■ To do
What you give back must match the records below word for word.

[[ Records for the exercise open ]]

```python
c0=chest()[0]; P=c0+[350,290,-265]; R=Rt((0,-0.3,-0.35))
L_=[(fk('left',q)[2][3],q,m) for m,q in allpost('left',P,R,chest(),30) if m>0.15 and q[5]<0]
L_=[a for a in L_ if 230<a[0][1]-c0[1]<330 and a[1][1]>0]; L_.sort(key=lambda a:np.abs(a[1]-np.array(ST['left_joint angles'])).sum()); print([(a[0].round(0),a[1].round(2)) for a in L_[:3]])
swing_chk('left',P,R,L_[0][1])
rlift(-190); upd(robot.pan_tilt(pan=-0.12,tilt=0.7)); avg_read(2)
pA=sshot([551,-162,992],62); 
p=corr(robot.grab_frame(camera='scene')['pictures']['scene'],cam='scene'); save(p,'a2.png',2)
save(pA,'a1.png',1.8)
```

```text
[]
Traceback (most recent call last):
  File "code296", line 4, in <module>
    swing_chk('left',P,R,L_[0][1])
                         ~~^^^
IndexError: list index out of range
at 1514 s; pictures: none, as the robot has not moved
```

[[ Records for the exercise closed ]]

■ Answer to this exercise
```python
c0=chest()[0]; P=c0+[350,290,-265]; R=Rt((0,-0.3,-0.35))
L_=[(fk('left',q)[2][3],q,m) for m,q in allpost('left',P,R,chest(),30) if m>0.15 and q[5]<0]
L_=[a for a in L_ if 230<a[0][1]-c0[1]<330 and a[1][1]>0]; L_.sort(key=lambda a:np.abs(a[1]-np.array(ST['left_joint angles'])).sum()); print([(a[0].round(0),a[1].round(2)) for a in L_[:3]])
swing_chk('left',P,R,L_[0][1])
rlift(-190); upd(robot.pan_tilt(pan=-0.12,tilt=0.7)); avg_read(2)
pA=sshot([551,-162,992],62); 
p=corr(robot.grab_frame(camera='scene')['pictures']['scene'],cam='scene'); save(p,'a2.png',2)
save(pA,'a1.png',1.8)
```

```text
[]
Traceback (most recent call last):
  File "code296", line 4, in <module>
    swing_chk('left',P,R,L_[0][1])
                         ~~^^^
IndexError: list index out of range
at 1514 s; pictures: none, as the robot has not moved
```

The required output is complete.